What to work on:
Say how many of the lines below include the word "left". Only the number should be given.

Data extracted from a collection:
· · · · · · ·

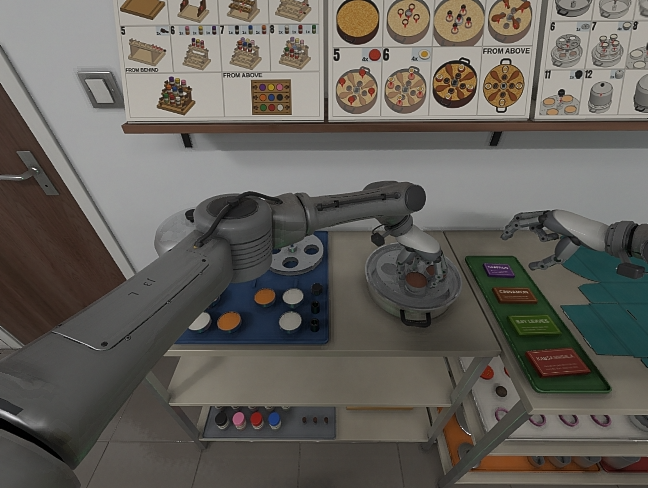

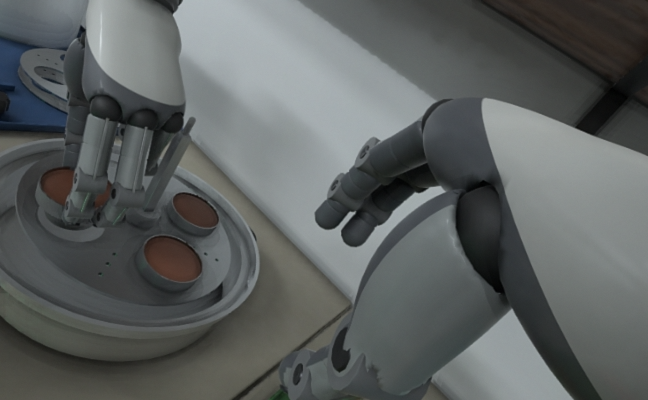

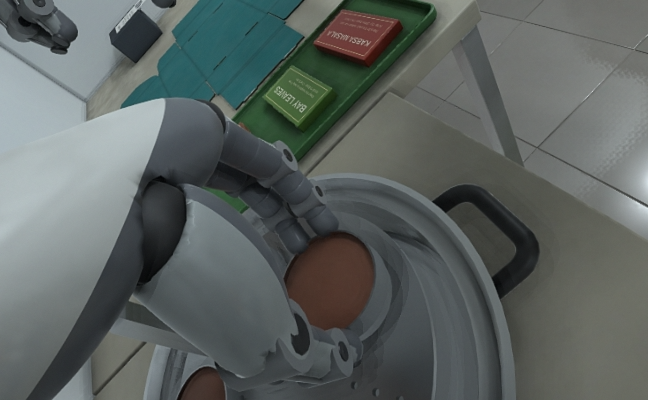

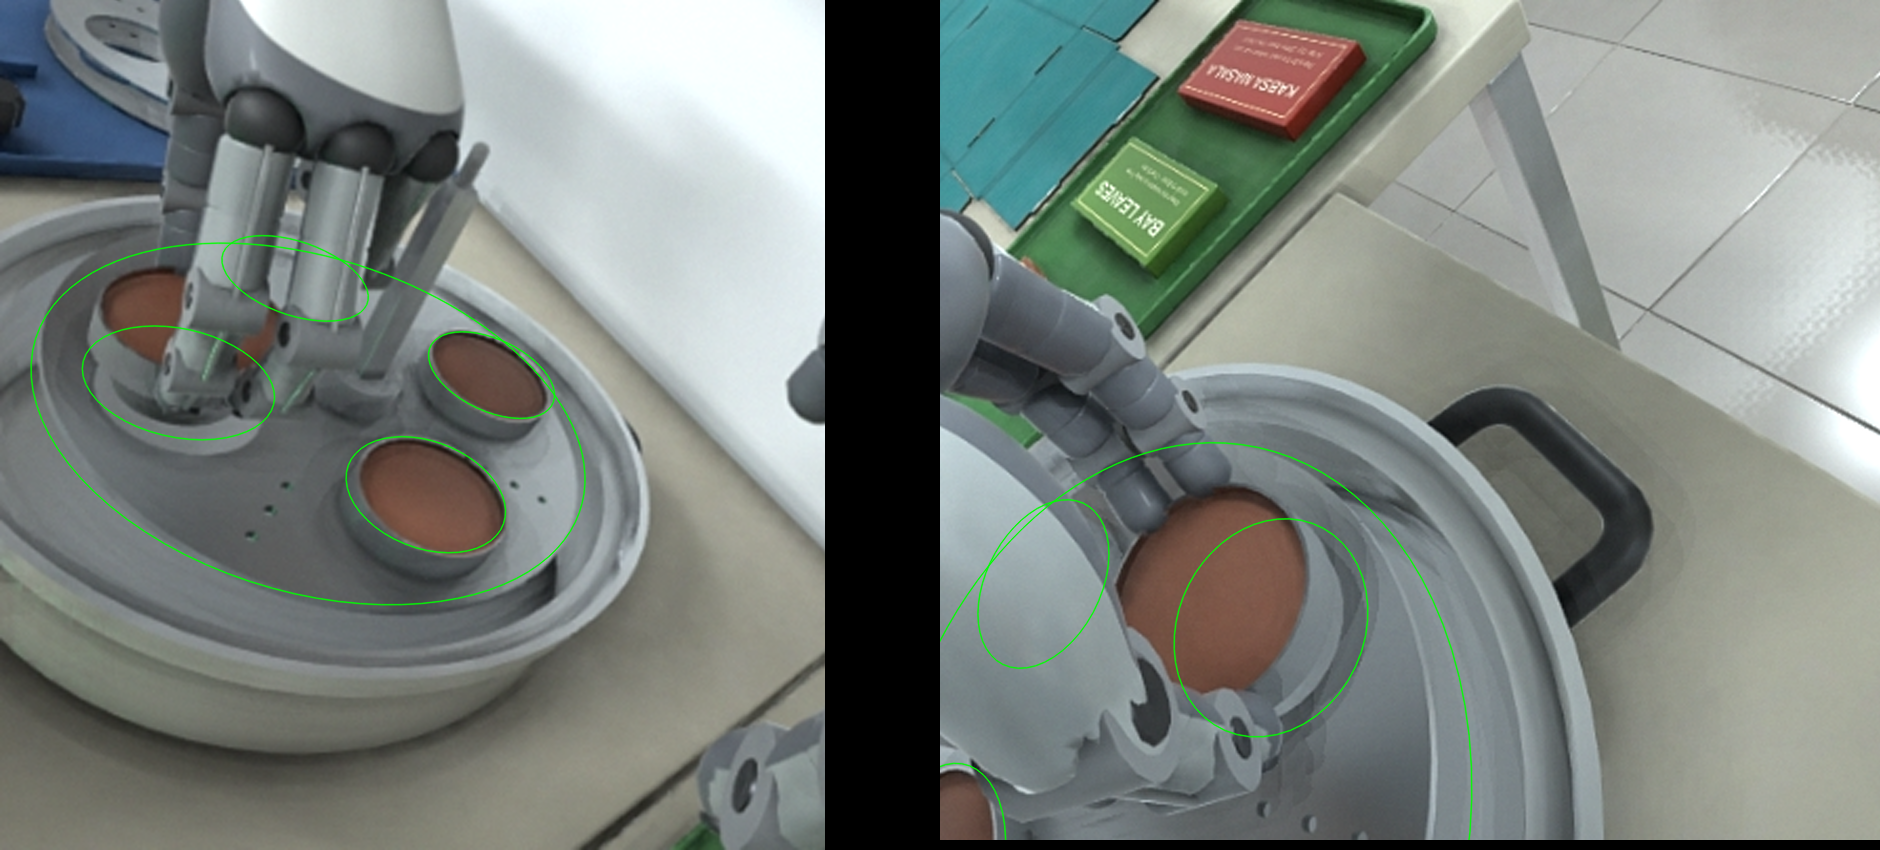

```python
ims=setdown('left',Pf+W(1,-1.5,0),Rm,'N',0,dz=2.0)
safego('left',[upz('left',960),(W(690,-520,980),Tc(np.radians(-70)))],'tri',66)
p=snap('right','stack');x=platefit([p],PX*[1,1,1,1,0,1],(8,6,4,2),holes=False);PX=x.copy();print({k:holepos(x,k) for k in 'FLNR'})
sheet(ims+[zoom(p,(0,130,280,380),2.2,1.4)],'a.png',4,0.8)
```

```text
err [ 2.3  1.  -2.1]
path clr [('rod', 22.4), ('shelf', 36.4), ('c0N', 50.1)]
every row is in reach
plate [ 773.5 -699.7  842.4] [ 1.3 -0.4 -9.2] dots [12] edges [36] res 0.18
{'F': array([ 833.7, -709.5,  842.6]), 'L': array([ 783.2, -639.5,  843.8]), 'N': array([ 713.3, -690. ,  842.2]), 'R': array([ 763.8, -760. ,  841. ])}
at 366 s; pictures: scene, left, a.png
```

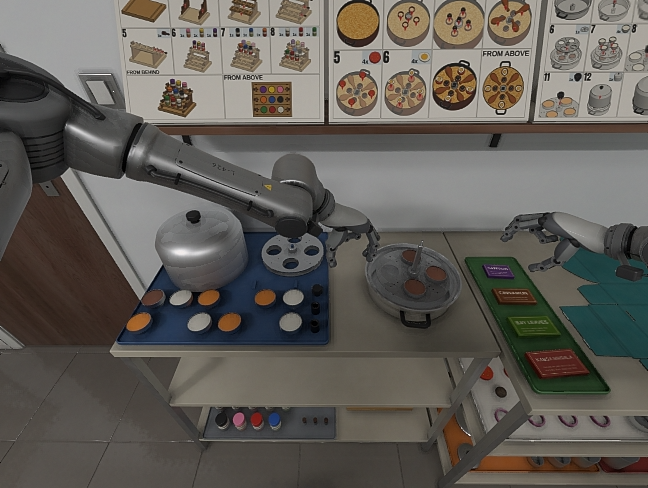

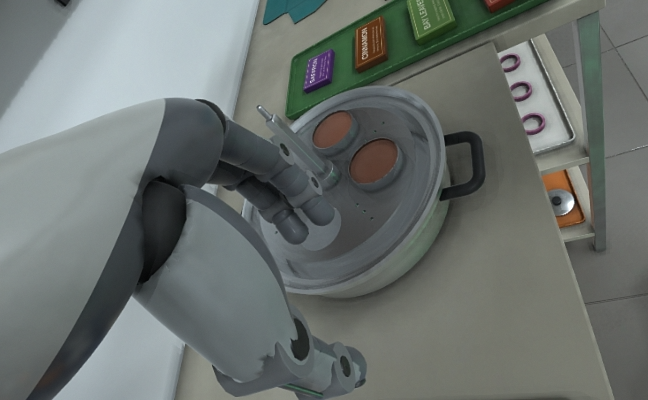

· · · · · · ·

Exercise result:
3